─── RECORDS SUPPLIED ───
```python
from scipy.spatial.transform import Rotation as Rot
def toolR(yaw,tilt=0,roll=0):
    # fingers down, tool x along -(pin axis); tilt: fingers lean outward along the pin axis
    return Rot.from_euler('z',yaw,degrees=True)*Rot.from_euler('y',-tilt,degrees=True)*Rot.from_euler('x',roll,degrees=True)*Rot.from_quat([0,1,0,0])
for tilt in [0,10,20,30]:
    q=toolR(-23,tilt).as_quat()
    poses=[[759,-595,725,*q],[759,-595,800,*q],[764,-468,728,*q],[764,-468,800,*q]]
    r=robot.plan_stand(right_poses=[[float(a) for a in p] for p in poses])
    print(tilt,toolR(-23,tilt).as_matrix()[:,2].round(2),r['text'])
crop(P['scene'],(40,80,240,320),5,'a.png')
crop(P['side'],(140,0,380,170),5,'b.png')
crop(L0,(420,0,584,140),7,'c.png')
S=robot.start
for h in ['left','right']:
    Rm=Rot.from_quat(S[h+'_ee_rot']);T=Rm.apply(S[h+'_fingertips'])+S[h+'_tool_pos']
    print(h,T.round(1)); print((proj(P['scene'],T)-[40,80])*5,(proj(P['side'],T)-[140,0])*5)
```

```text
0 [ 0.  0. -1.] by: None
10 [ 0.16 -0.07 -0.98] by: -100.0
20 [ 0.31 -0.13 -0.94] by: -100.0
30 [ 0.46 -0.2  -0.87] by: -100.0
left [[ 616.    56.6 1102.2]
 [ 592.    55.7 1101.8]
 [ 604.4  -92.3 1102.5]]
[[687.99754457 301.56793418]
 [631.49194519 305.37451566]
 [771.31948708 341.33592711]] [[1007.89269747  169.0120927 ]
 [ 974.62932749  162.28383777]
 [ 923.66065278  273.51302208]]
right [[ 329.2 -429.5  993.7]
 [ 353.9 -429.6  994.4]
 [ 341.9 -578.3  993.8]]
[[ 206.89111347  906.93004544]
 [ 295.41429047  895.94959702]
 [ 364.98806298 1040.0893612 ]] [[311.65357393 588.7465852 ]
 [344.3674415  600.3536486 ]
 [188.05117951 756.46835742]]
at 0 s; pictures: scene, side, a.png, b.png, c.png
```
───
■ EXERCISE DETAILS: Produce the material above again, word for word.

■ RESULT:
```python
from scipy.spatial.transform import Rotation as Rot
def toolR(yaw,tilt=0,roll=0):
    # fingers down, tool x along -(pin axis); tilt: fingers lean outward along the pin axis
    return Rot.from_euler('z',yaw,degrees=True)*Rot.from_euler('y',-tilt,degrees=True)*Rot.from_euler('x',roll,degrees=True)*Rot.from_quat([0,1,0,0])
for tilt in [0,10,20,30]:
    q=toolR(-23,tilt).as_quat()
    poses=[[759,-595,725,*q],[759,-595,800,*q],[764,-468,728,*q],[764,-468,800,*q]]
    r=robot.plan_stand(right_poses=[[float(a) for a in p] for p in poses])
    print(tilt,toolR(-23,tilt).as_matrix()[:,2].round(2),r['text'])
crop(P['scene'],(40,80,240,320),5,'a.png')
crop(P['side'],(140,0,380,170),5,'b.png')
crop(L0,(420,0,584,140),7,'c.png')
S=robot.start
for h in ['left','right']:
    Rm=Rot.from_quat(S[h+'_ee_rot']);T=Rm.apply(S[h+'_fingertips'])+S[h+'_tool_pos']
    print(h,T.round(1)); print((proj(P['scene'],T)-[40,80])*5,(proj(P['side'],T)-[140,0])*5)
```

```text
0 [ 0.  0. -1.] by: None
10 [ 0.16 -0.07 -0.98] by: -100.0
20 [ 0.31 -0.13 -0.94] by: -100.0
30 [ 0.46 -0.2  -0.87] by: -100.0
left [[ 616.    56.6 1102.2]
 [ 592.    55.7 1101.8]
 [ 604.4  -92.3 1102.5]]
[[687.99754457 301.56793418]
 [631.49194519 305.37451566]
 [771.31948708 341.33592711]] [[1007.89269747  169.0120927 ]
 [ 974.62932749  162.28383777]
 [ 923.66065278  273.51302208]]
right [[ 329.2 -429.5  993.7]
 [ 353.9 -429.6  994.4]
 [ 341.9 -578.3  993.8]]
[[ 206.89111347  906.93004544]
 [ 295.41429047  895.94959702]
 [ 364.98806298 1040.0893612 ]] [[311.65357393 588.7465852 ]
 [344.3674415  600.3536486 ]
 [188.05117951 756.46835742]]
at 0 s; pictures: scene, side, a.png, b.png, c.png
```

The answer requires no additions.